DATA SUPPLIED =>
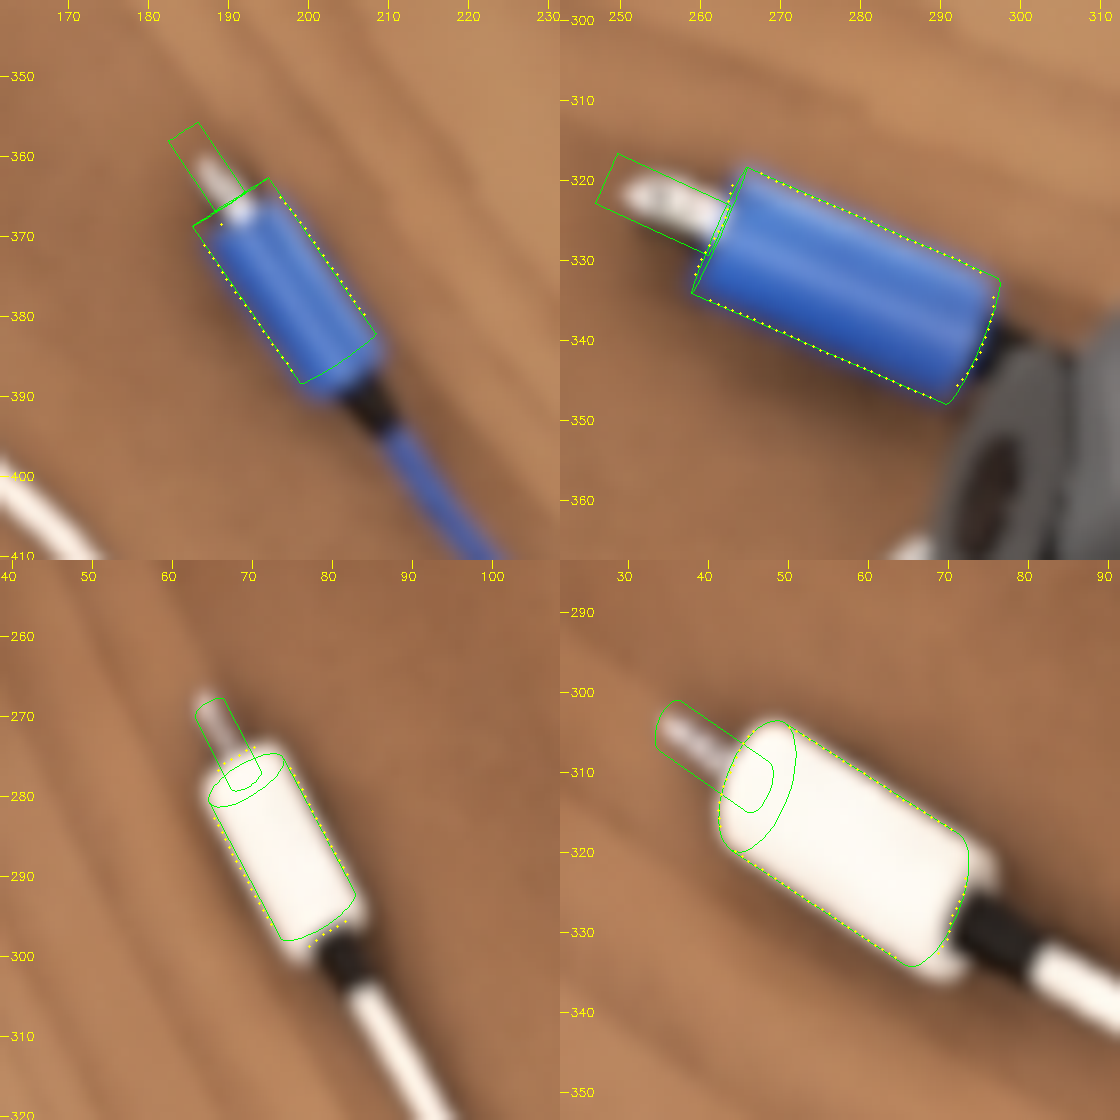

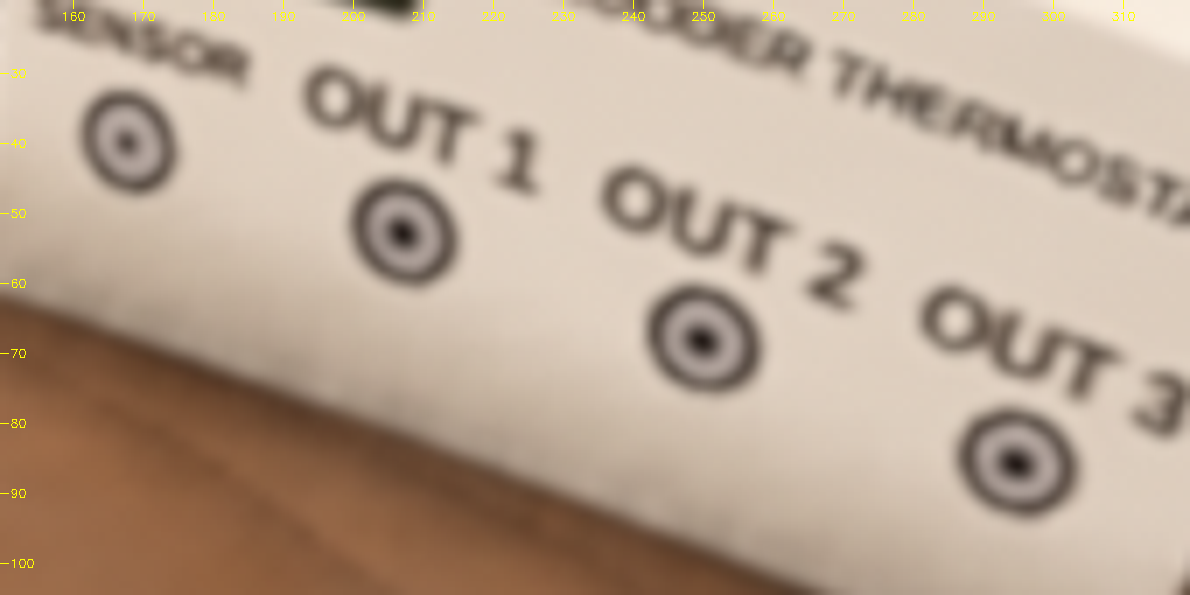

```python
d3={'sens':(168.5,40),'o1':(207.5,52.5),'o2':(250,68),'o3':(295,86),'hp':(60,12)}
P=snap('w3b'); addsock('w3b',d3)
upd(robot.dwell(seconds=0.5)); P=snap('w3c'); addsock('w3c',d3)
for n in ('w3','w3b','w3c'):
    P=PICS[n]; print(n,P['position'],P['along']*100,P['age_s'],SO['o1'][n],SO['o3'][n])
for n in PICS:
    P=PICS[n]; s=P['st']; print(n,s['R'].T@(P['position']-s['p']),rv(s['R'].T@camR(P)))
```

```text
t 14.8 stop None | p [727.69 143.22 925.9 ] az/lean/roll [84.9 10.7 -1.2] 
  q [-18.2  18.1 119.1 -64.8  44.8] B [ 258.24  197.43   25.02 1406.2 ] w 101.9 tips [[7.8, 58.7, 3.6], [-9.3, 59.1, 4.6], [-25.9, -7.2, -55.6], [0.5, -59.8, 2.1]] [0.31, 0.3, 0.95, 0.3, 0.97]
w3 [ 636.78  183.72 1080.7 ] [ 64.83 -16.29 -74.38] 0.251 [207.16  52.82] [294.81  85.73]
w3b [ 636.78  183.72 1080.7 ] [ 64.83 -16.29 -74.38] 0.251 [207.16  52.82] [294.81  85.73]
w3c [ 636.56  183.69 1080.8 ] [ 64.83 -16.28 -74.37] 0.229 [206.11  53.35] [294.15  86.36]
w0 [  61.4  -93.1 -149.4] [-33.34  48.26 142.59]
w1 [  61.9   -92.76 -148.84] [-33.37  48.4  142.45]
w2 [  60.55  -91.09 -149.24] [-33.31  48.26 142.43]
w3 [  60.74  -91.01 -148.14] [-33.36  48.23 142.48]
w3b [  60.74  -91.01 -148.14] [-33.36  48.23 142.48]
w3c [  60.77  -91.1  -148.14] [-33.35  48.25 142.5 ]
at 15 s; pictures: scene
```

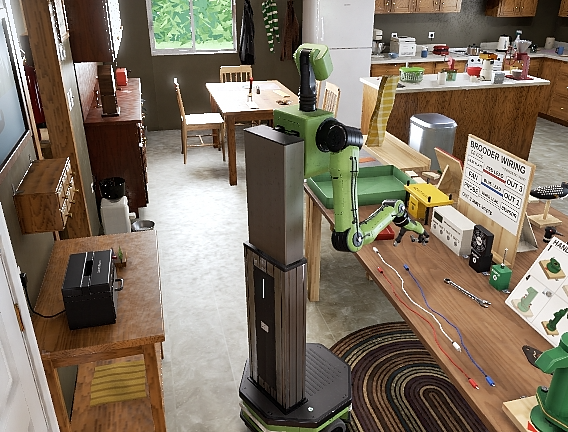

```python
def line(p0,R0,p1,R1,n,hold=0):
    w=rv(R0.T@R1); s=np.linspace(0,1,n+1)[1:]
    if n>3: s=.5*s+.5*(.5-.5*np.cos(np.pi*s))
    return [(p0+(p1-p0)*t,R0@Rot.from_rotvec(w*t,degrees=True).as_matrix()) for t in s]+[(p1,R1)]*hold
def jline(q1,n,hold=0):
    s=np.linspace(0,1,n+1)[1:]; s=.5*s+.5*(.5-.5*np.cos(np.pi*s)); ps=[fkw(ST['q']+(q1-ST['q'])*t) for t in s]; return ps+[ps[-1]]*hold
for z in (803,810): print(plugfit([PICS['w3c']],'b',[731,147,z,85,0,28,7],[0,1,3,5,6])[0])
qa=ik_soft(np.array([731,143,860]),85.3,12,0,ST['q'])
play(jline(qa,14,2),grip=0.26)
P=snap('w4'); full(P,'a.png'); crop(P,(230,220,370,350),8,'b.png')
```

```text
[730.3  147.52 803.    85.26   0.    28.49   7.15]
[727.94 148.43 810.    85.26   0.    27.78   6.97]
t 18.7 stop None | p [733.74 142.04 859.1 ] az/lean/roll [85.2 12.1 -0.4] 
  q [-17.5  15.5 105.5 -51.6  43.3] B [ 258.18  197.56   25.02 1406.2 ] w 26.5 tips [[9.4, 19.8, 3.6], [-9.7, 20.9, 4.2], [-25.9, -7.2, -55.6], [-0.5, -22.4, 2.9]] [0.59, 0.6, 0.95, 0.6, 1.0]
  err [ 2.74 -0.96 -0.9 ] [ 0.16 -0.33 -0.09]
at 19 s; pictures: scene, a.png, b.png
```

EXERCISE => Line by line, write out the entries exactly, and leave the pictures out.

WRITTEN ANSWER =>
```python
d3={'sens':(168.5,40),'o1':(207.5,52.5),'o2':(250,68),'o3':(295,86),'hp':(60,12)}
P=snap('w3b'); addsock('w3b',d3)
upd(robot.dwell(seconds=0.5)); P=snap('w3c'); addsock('w3c',d3)
for n in ('w3','w3b','w3c'):
    P=PICS[n]; print(n,P['position'],P['along']*100,P['age_s'],SO['o1'][n],SO['o3'][n])
for n in PICS:
    P=PICS[n]; s=P['st']; print(n,s['R'].T@(P['position']-s['p']),rv(s['R'].T@camR(P)))
```

```text
t 14.8 stop None | p [727.69 143.22 925.9 ] az/lean/roll [84.9 10.7 -1.2] 
  q [-18.2  18.1 119.1 -64.8  44.8] B [ 258.24  197.43   25.02 1406.2 ] w 101.9 tips [[7.8, 58.7, 3.6], [-9.3, 59.1, 4.6], [-25.9, -7.2, -55.6], [0.5, -59.8, 2.1]] [0.31, 0.3, 0.95, 0.3, 0.97]
w3 [ 636.78  183.72 1080.7 ] [ 64.83 -16.29 -74.38] 0.251 [207.16  52.82] [294.81  85.73]
w3b [ 636.78  183.72 1080.7 ] [ 64.83 -16.29 -74.38] 0.251 [207.16  52.82] [294.81  85.73]
w3c [ 636.56  183.69 1080.8 ] [ 64.83 -16.28 -74.37] 0.229 [206.11  53.35] [294.15  86.36]
w0 [  61.4  -93.1 -149.4] [-33.34  48.26 142.59]
w1 [  61.9   -92.76 -148.84] [-33.37  48.4  142.45]
w2 [  60.55  -91.09 -149.24] [-33.31  48.26 142.43]
w3 [  60.74  -91.01 -148.14] [-33.36  48.23 142.48]
w3b [  60.74  -91.01 -148.14] [-33.36  48.23 142.48]
w3c [  60.77  -91.1  -148.14] [-33.35  48.25 142.5 ]
at 15 s; pictures: scene
```


```python
def line(p0,R0,p1,R1,n,hold=0):
    w=rv(R0.T@R1); s=np.linspace(0,1,n+1)[1:]
    if n>3: s=.5*s+.5*(.5-.5*np.cos(np.pi*s))
    return [(p0+(p1-p0)*t,R0@Rot.from_rotvec(w*t,degrees=True).as_matrix()) for t in s]+[(p1,R1)]*hold
def jline(q1,n,hold=0):
    s=np.linspace(0,1,n+1)[1:]; s=.5*s+.5*(.5-.5*np.cos(np.pi*s)); ps=[fkw(ST['q']+(q1-ST['q'])*t) for t in s]; return ps+[ps[-1]]*hold
for z in (803,810): print(plugfit([PICS['w3c']],'b',[731,147,z,85,0,28,7],[0,1,3,5,6])[0])
qa=ik_soft(np.array([731,143,860]),85.3,12,0,ST['q'])
play(jline(qa,14,2),grip=0.26)
P=snap('w4'); full(P,'a.png'); crop(P,(230,220,370,350),8,'b.png')
```

```text
[730.3  147.52 803.    85.26   0.    28.49   7.15]
[727.94 148.43 810.    85.26   0.    27.78   6.97]
t 18.7 stop None | p [733.74 142.04 859.1 ] az/lean/roll [85.2 12.1 -0.4] 
  q [-17.5  15.5 105.5 -51.6  43.3] B [ 258.18  197.56   25.02 1406.2 ] w 26.5 tips [[9.4, 19.8, 3.6], [-9.7, 20.9, 4.2], [-25.9, -7.2, -55.6], [-0.5, -22.4, 2.9]] [0.59, 0.6, 0.95, 0.6, 1.0]
  err [ 2.74 -0.96 -0.9 ] [ 0.16 -0.33 -0.09]
at 19 s; pictures: scene, a.png, b.png
```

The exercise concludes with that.